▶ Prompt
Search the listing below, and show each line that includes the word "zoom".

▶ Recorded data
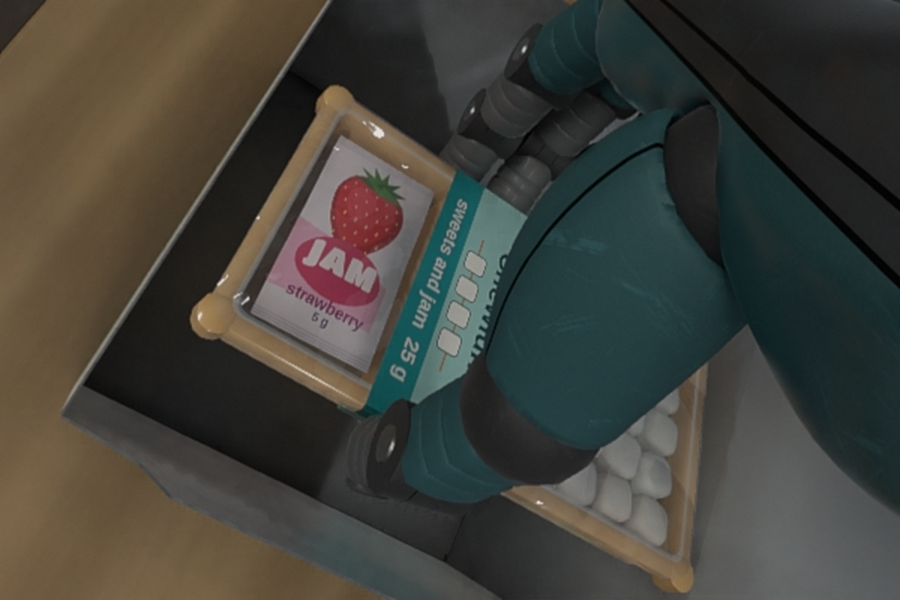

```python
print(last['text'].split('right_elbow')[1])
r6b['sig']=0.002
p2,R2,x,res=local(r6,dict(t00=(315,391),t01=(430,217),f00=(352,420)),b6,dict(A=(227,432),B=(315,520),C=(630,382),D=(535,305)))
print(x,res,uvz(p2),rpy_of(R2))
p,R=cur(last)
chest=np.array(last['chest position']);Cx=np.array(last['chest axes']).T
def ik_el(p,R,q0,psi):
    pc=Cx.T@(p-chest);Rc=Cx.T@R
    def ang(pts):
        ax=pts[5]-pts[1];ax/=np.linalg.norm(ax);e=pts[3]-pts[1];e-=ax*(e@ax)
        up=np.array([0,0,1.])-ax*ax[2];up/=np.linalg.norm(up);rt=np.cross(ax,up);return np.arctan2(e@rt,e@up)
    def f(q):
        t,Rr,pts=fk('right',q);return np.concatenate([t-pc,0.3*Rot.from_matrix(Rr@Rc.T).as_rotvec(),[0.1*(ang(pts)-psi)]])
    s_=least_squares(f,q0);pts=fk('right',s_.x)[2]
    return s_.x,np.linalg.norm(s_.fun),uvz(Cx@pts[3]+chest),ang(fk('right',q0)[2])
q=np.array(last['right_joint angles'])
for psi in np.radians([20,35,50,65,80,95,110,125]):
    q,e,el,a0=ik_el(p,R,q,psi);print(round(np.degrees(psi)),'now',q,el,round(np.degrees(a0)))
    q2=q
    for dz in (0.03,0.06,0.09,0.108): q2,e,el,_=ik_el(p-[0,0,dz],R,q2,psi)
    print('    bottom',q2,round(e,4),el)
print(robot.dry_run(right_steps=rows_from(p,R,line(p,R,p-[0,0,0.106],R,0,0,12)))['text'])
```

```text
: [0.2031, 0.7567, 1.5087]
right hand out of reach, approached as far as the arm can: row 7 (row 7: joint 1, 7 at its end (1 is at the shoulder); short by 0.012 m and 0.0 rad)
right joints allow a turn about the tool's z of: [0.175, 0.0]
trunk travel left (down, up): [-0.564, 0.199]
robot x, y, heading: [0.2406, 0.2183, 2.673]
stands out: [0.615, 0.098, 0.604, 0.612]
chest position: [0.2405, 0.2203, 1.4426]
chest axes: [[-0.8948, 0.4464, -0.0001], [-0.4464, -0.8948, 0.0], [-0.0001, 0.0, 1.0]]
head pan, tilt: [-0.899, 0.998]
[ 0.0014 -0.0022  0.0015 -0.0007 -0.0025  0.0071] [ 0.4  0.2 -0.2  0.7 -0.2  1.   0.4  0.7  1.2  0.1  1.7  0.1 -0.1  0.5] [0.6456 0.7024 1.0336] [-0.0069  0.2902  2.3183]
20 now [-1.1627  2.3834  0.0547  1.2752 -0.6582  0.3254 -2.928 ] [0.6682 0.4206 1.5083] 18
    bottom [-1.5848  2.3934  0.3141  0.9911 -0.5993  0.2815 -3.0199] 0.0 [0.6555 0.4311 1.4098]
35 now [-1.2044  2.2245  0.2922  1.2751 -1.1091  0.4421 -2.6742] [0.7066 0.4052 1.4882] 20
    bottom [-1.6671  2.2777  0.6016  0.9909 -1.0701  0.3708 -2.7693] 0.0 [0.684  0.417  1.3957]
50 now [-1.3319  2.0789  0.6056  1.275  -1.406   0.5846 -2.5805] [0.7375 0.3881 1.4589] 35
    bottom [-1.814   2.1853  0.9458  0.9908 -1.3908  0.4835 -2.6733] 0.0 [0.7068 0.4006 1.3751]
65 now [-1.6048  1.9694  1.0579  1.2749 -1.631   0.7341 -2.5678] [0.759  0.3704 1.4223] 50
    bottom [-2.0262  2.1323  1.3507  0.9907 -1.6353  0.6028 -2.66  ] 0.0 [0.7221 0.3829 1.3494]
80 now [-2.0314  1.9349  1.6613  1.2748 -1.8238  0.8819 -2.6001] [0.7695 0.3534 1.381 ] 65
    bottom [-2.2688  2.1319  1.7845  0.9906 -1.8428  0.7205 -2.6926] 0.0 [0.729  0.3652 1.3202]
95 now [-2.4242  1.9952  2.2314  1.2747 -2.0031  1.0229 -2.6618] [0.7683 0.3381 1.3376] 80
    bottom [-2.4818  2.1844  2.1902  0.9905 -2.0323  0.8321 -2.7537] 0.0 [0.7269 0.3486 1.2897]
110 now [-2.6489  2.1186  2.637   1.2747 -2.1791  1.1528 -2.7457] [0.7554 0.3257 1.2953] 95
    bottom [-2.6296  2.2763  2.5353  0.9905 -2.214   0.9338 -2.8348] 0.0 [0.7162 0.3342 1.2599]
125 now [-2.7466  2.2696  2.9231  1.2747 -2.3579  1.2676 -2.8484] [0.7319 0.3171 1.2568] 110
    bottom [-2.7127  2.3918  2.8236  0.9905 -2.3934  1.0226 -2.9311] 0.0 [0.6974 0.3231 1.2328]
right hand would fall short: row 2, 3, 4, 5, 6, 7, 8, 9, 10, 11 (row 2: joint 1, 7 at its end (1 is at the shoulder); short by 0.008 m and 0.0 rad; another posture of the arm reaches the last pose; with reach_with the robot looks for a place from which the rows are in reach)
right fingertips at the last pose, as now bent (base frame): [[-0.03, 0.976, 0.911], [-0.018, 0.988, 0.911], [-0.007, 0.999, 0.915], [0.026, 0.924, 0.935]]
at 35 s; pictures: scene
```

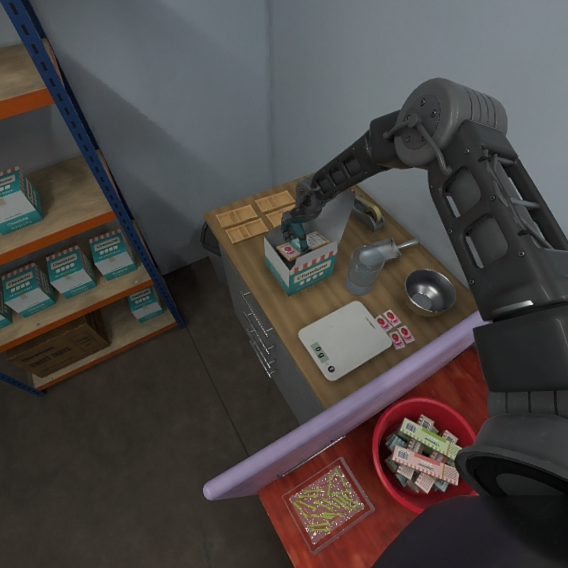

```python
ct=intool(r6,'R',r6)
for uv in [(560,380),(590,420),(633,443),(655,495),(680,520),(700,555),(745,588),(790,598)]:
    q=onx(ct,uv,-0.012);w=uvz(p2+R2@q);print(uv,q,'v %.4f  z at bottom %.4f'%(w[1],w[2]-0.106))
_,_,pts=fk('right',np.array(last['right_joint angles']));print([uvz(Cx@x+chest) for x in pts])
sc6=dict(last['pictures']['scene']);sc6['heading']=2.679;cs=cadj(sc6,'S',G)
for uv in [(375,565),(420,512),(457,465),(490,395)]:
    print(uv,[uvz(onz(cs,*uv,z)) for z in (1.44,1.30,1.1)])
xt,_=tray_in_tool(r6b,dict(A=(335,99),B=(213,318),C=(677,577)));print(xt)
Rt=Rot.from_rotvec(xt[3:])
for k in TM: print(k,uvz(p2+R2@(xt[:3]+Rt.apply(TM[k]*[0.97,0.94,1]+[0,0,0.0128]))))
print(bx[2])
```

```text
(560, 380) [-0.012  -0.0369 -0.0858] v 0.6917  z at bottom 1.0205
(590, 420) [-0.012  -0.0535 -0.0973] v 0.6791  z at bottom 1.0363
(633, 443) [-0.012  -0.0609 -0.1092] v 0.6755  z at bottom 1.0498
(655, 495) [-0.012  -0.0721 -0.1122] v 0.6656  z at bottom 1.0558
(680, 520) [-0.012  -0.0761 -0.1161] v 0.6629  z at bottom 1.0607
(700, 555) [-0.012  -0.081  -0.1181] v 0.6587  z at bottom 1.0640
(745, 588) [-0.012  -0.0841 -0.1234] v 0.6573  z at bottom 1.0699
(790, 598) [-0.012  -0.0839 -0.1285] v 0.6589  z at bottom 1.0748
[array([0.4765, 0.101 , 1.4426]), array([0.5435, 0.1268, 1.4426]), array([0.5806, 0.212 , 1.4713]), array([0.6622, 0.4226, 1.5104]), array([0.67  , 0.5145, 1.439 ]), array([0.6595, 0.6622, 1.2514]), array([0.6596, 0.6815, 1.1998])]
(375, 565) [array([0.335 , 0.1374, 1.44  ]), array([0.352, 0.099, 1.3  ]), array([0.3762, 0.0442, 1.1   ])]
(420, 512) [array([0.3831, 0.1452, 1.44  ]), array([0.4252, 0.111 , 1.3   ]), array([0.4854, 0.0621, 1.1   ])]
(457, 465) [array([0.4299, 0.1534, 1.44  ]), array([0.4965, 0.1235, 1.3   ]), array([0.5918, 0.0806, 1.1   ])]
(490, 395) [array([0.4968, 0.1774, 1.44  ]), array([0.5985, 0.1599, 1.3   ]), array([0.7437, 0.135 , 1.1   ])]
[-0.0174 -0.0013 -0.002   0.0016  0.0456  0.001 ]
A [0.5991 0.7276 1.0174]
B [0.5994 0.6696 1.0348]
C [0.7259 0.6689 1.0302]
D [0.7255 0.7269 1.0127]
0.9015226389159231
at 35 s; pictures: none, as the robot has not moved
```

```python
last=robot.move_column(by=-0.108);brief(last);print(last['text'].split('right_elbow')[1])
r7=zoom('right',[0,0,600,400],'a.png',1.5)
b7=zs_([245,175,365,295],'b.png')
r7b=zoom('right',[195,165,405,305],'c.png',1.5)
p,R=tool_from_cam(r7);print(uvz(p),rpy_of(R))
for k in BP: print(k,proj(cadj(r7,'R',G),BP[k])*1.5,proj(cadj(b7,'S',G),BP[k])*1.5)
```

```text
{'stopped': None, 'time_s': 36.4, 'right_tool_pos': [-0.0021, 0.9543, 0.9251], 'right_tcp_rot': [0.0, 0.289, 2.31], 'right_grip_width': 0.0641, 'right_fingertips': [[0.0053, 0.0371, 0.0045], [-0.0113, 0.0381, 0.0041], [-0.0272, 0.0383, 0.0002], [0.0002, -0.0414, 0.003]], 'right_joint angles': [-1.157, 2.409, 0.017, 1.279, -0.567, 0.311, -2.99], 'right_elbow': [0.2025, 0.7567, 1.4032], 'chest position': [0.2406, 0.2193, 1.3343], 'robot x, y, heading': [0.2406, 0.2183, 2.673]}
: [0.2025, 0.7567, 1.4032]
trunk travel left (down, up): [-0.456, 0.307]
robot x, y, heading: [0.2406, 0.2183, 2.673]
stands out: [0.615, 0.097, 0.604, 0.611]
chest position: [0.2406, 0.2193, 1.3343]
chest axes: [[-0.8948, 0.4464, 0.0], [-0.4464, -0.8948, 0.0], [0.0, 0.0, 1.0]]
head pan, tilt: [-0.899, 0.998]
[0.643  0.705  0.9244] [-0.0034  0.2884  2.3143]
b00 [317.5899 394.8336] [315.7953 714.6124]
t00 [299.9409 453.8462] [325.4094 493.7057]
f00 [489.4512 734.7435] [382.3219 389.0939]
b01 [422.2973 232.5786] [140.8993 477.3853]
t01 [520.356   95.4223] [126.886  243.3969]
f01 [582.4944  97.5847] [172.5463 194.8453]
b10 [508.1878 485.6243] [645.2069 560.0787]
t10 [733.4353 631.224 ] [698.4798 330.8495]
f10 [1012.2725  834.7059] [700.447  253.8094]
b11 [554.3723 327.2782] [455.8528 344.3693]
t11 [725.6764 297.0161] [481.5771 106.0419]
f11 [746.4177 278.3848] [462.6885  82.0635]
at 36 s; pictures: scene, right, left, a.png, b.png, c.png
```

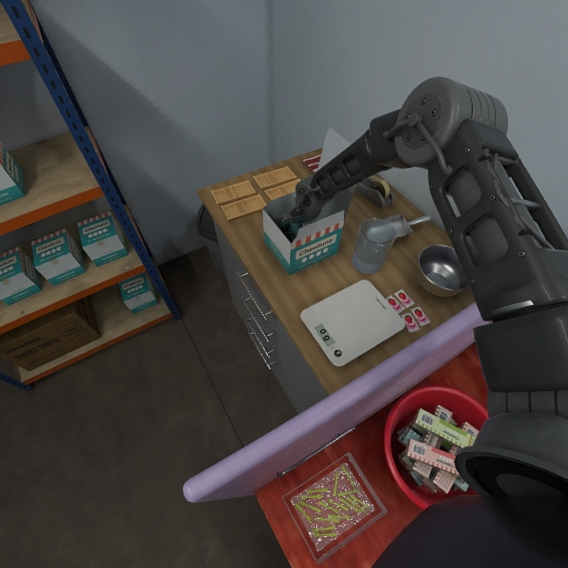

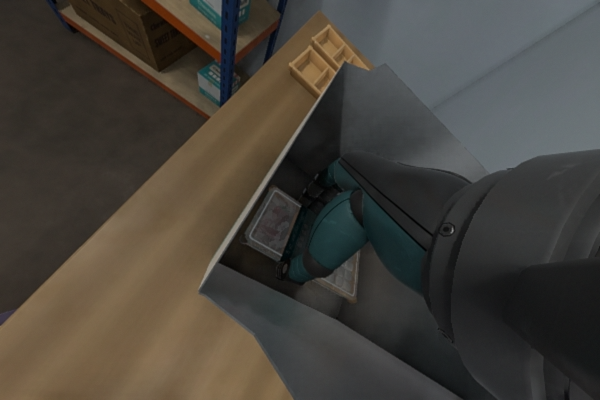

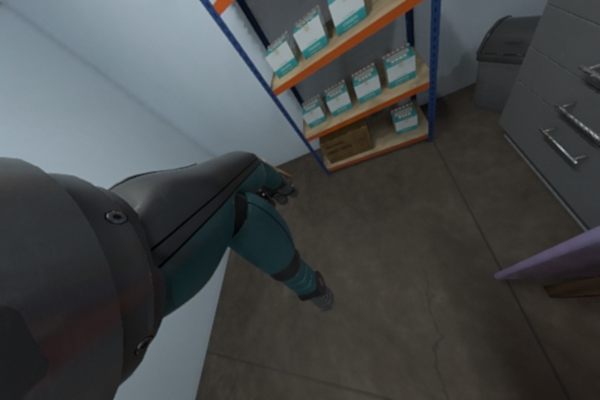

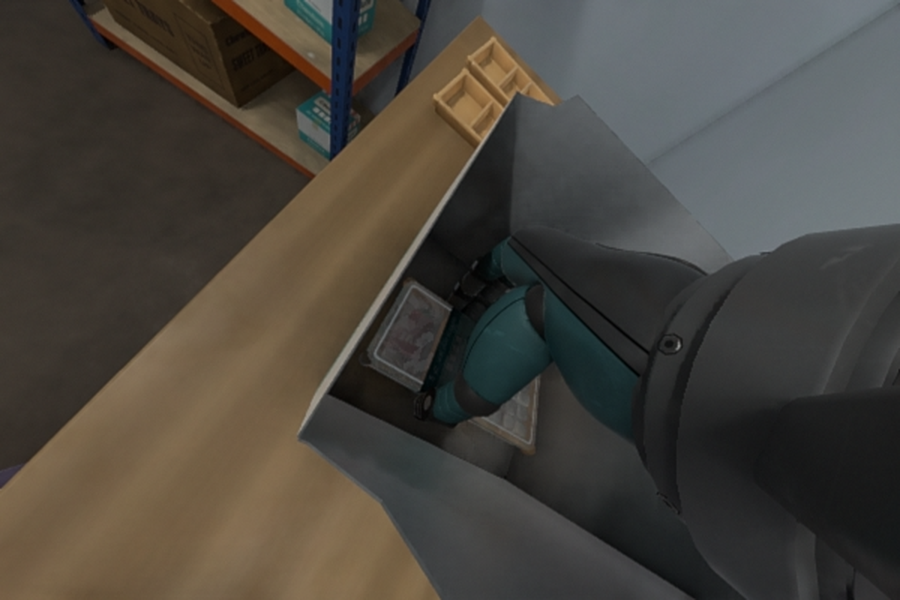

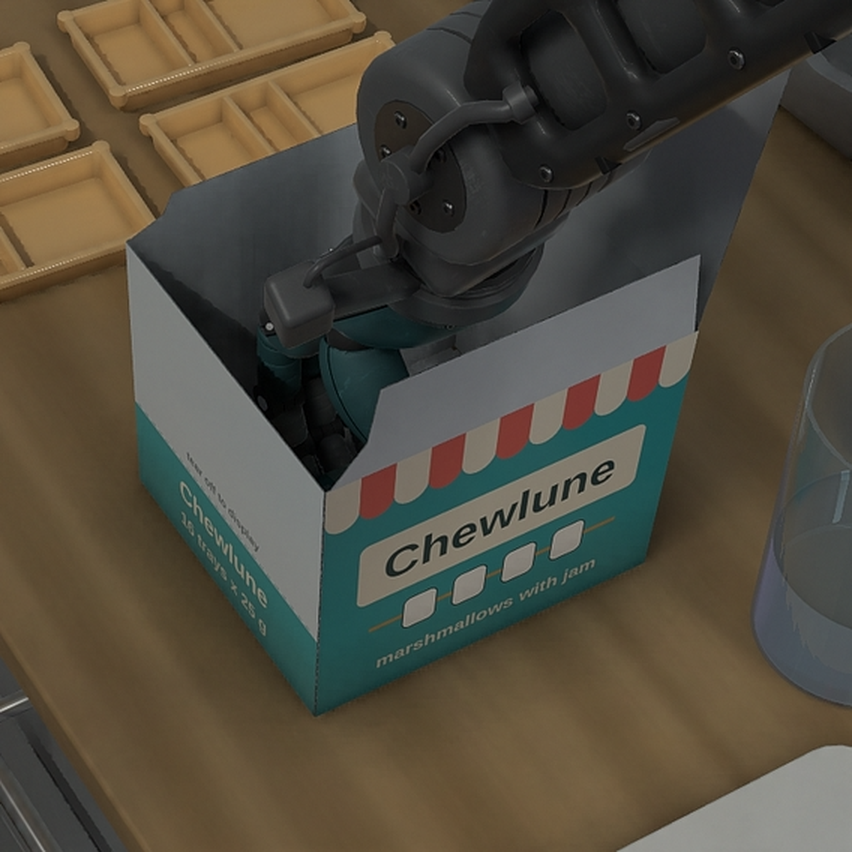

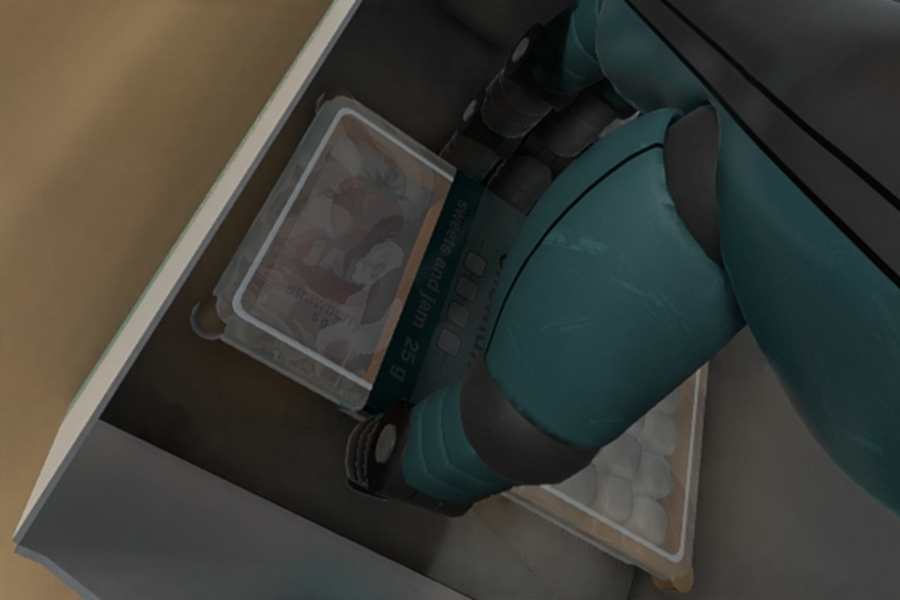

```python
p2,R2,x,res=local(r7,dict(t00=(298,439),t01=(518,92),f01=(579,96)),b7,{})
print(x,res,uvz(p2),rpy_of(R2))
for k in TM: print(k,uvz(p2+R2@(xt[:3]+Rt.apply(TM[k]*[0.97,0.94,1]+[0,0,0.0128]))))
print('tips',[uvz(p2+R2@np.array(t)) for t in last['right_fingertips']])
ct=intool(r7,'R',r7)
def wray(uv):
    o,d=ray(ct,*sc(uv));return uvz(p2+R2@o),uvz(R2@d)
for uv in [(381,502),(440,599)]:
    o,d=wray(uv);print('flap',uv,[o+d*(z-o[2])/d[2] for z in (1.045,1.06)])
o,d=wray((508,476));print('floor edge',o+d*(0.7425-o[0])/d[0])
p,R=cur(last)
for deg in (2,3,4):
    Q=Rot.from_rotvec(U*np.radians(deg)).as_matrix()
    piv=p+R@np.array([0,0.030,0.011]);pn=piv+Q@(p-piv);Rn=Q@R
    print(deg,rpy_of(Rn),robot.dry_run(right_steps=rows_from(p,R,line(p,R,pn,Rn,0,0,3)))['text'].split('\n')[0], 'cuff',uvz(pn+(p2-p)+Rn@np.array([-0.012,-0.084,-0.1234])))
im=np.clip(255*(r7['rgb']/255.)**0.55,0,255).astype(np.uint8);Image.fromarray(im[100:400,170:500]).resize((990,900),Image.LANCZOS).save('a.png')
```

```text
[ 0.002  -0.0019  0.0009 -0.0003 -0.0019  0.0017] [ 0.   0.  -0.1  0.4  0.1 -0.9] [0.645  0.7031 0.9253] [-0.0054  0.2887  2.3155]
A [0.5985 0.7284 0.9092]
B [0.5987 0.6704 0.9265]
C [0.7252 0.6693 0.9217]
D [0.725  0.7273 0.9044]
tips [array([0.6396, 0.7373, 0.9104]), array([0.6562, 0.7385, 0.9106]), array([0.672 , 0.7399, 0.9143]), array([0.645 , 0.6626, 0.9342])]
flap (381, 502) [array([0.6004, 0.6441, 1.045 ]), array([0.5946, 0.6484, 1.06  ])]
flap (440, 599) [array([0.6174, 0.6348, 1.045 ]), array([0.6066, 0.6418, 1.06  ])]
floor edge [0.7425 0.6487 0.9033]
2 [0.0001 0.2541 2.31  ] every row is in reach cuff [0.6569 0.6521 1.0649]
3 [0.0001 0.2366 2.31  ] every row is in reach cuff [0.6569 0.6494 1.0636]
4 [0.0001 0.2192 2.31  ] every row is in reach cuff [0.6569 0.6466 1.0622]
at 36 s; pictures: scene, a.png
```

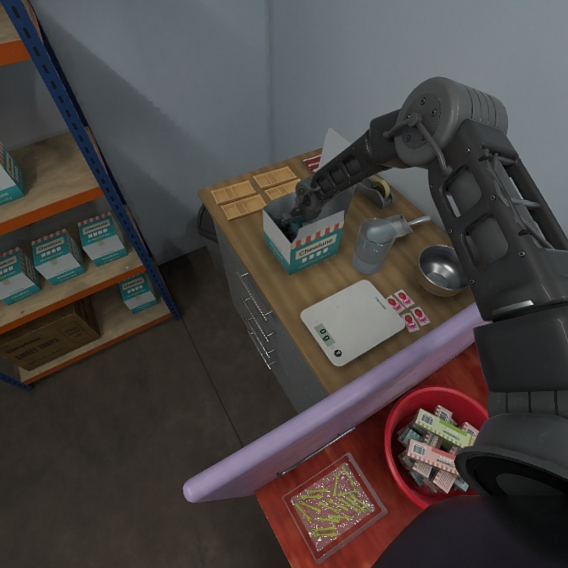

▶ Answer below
r7=zoom('right',[0,0,600,400],'a.png',1.5)
r7b=zoom('right',[195,165,405,305],'c.png',1.5)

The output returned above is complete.